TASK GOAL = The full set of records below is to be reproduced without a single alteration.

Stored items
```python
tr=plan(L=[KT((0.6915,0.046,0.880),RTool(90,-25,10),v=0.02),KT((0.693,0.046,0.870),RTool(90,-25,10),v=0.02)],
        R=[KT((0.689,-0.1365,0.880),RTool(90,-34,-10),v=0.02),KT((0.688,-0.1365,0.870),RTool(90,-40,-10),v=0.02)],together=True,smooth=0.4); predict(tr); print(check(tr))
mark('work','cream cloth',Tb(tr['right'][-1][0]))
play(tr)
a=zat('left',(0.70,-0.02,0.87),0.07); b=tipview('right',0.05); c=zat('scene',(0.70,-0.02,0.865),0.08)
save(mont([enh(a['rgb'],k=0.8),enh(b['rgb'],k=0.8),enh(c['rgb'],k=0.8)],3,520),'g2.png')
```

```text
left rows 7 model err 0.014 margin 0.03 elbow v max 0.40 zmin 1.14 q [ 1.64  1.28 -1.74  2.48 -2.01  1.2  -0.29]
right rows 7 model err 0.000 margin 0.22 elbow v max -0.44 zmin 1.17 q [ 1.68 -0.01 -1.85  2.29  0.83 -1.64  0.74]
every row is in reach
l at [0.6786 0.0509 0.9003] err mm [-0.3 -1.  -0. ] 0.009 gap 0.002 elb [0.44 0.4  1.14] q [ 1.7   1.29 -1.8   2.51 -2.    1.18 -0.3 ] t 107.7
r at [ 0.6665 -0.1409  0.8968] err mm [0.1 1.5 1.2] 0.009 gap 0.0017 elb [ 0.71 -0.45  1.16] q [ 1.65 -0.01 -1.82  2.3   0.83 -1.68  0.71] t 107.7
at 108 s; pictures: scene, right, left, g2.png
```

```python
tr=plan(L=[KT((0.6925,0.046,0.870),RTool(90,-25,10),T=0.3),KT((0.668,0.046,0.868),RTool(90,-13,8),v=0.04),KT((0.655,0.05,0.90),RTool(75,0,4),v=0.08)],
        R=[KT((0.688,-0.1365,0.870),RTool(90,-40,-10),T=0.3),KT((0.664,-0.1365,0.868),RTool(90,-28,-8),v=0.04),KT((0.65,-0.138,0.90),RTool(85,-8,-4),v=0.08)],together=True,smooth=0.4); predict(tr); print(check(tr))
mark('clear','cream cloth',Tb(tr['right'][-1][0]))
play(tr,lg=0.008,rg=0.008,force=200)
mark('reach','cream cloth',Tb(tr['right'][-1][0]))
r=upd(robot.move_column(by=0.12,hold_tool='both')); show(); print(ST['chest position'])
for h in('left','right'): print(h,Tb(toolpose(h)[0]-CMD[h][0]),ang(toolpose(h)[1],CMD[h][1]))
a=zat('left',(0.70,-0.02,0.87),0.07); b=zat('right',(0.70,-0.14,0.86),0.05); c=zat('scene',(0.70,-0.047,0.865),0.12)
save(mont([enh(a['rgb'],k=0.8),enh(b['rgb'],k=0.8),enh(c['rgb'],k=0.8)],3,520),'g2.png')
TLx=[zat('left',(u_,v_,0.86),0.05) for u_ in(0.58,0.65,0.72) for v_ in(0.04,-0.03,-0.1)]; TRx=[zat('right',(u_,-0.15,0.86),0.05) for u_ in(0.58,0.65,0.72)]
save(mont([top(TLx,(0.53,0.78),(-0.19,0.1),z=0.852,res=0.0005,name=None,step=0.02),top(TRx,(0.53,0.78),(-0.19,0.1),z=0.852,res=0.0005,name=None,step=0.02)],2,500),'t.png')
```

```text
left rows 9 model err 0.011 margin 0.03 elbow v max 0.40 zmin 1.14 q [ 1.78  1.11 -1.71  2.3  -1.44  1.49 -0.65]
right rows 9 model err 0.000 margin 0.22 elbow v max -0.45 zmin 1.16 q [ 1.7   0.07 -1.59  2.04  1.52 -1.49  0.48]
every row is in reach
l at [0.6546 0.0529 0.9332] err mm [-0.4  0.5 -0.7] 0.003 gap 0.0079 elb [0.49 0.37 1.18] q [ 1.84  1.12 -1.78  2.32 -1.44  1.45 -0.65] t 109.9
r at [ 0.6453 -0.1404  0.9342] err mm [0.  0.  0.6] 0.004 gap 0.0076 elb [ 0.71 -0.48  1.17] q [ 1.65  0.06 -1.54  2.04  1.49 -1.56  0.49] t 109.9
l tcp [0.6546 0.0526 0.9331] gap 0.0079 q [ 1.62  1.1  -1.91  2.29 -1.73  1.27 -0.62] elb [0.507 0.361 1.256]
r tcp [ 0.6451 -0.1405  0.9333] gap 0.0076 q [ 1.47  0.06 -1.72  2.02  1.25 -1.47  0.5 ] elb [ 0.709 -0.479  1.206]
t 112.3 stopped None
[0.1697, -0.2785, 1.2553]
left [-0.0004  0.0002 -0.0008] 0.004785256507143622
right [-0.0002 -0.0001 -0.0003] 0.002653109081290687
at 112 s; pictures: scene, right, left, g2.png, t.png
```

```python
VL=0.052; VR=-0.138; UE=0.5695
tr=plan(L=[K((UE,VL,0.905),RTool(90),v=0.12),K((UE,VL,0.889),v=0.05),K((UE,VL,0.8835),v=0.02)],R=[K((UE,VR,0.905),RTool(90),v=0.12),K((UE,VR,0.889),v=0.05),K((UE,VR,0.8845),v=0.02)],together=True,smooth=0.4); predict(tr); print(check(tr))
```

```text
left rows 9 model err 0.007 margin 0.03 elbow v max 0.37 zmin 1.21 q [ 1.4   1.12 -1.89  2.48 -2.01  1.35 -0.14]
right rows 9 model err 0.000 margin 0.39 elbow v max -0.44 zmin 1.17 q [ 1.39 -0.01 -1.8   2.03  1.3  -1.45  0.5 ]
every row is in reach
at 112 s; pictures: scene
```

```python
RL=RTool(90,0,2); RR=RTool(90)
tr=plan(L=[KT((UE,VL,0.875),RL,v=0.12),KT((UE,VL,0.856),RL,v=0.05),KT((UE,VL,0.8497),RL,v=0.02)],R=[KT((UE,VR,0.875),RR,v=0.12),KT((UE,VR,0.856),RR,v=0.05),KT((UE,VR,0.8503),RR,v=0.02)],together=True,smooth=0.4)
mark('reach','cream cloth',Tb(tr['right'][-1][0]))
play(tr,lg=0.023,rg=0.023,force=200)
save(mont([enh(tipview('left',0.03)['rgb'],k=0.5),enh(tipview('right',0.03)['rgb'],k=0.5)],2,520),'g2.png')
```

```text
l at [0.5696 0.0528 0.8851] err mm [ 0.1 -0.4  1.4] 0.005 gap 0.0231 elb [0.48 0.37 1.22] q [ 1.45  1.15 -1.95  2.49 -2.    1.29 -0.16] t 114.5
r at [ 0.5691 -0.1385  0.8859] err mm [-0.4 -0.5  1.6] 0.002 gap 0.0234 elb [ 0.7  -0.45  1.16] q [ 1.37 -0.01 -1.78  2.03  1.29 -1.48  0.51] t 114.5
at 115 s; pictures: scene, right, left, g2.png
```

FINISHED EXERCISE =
```python
tr=plan(L=[KT((0.6915,0.046,0.880),RTool(90,-25,10),v=0.02),KT((0.693,0.046,0.870),RTool(90,-25,10),v=0.02)],
        R=[KT((0.689,-0.1365,0.880),RTool(90,-34,-10),v=0.02),KT((0.688,-0.1365,0.870),RTool(90,-40,-10),v=0.02)],together=True,smooth=0.4); predict(tr); print(check(tr))
mark('work','cream cloth',Tb(tr['right'][-1][0]))
play(tr)
a=zat('left',(0.70,-0.02,0.87),0.07); b=tipview('right',0.05); c=zat('scene',(0.70,-0.02,0.865),0.08)
save(mont([enh(a['rgb'],k=0.8),enh(b['rgb'],k=0.8),enh(c['rgb'],k=0.8)],3,520),'g2.png')
```

```text
left rows 7 model err 0.014 margin 0.03 elbow v max 0.40 zmin 1.14 q [ 1.64  1.28 -1.74  2.48 -2.01  1.2  -0.29]
right rows 7 model err 0.000 margin 0.22 elbow v max -0.44 zmin 1.17 q [ 1.68 -0.01 -1.85  2.29  0.83 -1.64  0.74]
every row is in reach
l at [0.6786 0.0509 0.9003] err mm [-0.3 -1.  -0. ] 0.009 gap 0.002 elb [0.44 0.4  1.14] q [ 1.7   1.29 -1.8   2.51 -2.    1.18 -0.3 ] t 107.7
r at [ 0.6665 -0.1409  0.8968] err mm [0.1 1.5 1.2] 0.009 gap 0.0017 elb [ 0.71 -0.45  1.16] q [ 1.65 -0.01 -1.82  2.3   0.83 -1.68  0.71] t 107.7
at 108 s; pictures: scene, right, left, g2.png
```

```python
tr=plan(L=[KT((0.6925,0.046,0.870),RTool(90,-25,10),T=0.3),KT((0.668,0.046,0.868),RTool(90,-13,8),v=0.04),KT((0.655,0.05,0.90),RTool(75,0,4),v=0.08)],
        R=[KT((0.688,-0.1365,0.870),RTool(90,-40,-10),T=0.3),KT((0.664,-0.1365,0.868),RTool(90,-28,-8),v=0.04),KT((0.65,-0.138,0.90),RTool(85,-8,-4),v=0.08)],together=True,smooth=0.4); predict(tr); print(check(tr))
mark('clear','cream cloth',Tb(tr['right'][-1][0]))
play(tr,lg=0.008,rg=0.008,force=200)
mark('reach','cream cloth',Tb(tr['right'][-1][0]))
r=upd(robot.move_column(by=0.12,hold_tool='both')); show(); print(ST['chest position'])
for h in('left','right'): print(h,Tb(toolpose(h)[0]-CMD[h][0]),ang(toolpose(h)[1],CMD[h][1]))
a=zat('left',(0.70,-0.02,0.87),0.07); b=zat('right',(0.70,-0.14,0.86),0.05); c=zat('scene',(0.70,-0.047,0.865),0.12)
save(mont([enh(a['rgb'],k=0.8),enh(b['rgb'],k=0.8),enh(c['rgb'],k=0.8)],3,520),'g2.png')
TLx=[zat('left',(u_,v_,0.86),0.05) for u_ in(0.58,0.65,0.72) for v_ in(0.04,-0.03,-0.1)]; TRx=[zat('right',(u_,-0.15,0.86),0.05) for u_ in(0.58,0.65,0.72)]
save(mont([top(TLx,(0.53,0.78),(-0.19,0.1),z=0.852,res=0.0005,name=None,step=0.02),top(TRx,(0.53,0.78),(-0.19,0.1),z=0.852,res=0.0005,name=None,step=0.02)],2,500),'t.png')
```

```text
left rows 9 model err 0.011 margin 0.03 elbow v max 0.40 zmin 1.14 q [ 1.78  1.11 -1.71  2.3  -1.44  1.49 -0.65]
right rows 9 model err 0.000 margin 0.22 elbow v max -0.45 zmin 1.16 q [ 1.7   0.07 -1.59  2.04  1.52 -1.49  0.48]
every row is in reach
l at [0.6546 0.0529 0.9332] err mm [-0.4  0.5 -0.7] 0.003 gap 0.0079 elb [0.49 0.37 1.18] q [ 1.84  1.12 -1.78  2.32 -1.44  1.45 -0.65] t 109.9
r at [ 0.6453 -0.1404  0.9342] err mm [0.  0.  0.6] 0.004 gap 0.0076 elb [ 0.71 -0.48  1.17] q [ 1.65  0.06 -1.54  2.04  1.49 -1.56  0.49] t 109.9
l tcp [0.6546 0.0526 0.9331] gap 0.0079 q [ 1.62  1.1  -1.91  2.29 -1.73  1.27 -0.62] elb [0.507 0.361 1.256]
r tcp [ 0.6451 -0.1405  0.9333] gap 0.0076 q [ 1.47  0.06 -1.72  2.02  1.25 -1.47  0.5 ] elb [ 0.709 -0.479  1.206]
t 112.3 stopped None
[0.1697, -0.2785, 1.2553]
left [-0.0004  0.0002 -0.0008] 0.004785256507143622
right [-0.0002 -0.0001 -0.0003] 0.002653109081290687
at 112 s; pictures: scene, right, left, g2.png, t.png
```

```python
VL=0.052; VR=-0.138; UE=0.5695
tr=plan(L=[K((UE,VL,0.905),RTool(90),v=0.12),K((UE,VL,0.889),v=0.05),K((UE,VL,0.8835),v=0.02)],R=[K((UE,VR,0.905),RTool(90),v=0.12),K((UE,VR,0.889),v=0.05),K((UE,VR,0.8845),v=0.02)],together=True,smooth=0.4); predict(tr); print(check(tr))
```

```text
left rows 9 model err 0.007 margin 0.03 elbow v max 0.37 zmin 1.21 q [ 1.4   1.12 -1.89  2.48 -2.01  1.35 -0.14]
right rows 9 model err 0.000 margin 0.39 elbow v max -0.44 zmin 1.17 q [ 1.39 -0.01 -1.8   2.03  1.3  -1.45  0.5 ]
every row is in reach
at 112 s; pictures: scene
```

```python
RL=RTool(90,0,2); RR=RTool(90)
tr=plan(L=[KT((UE,VL,0.875),RL,v=0.12),KT((UE,VL,0.856),RL,v=0.05),KT((UE,VL,0.8497),RL,v=0.02)],R=[KT((UE,VR,0.875),RR,v=0.12),KT((UE,VR,0.856),RR,v=0.05),KT((UE,VR,0.8503),RR,v=0.02)],together=True,smooth=0.4)
mark('reach','cream cloth',Tb(tr['right'][-1][0]))
play(tr,lg=0.023,rg=0.023,force=200)
save(mont([enh(tipview('left',0.03)['rgb'],k=0.5),enh(tipview('right',0.03)['rgb'],k=0.5)],2,520),'g2.png')
```

```text
l at [0.5696 0.0528 0.8851] err mm [ 0.1 -0.4  1.4] 0.005 gap 0.0231 elb [0.48 0.37 1.22] q [ 1.45  1.15 -1.95  2.49 -2.    1.29 -0.16] t 114.5
r at [ 0.5691 -0.1385  0.8859] err mm [-0.4 -0.5  1.6] 0.002 gap 0.0234 elb [ 0.7  -0.45  1.16] q [ 1.37 -0.01 -1.78  2.03  1.29 -1.48  0.51] t 114.5
at 115 s; pictures: scene, right, left, g2.png
```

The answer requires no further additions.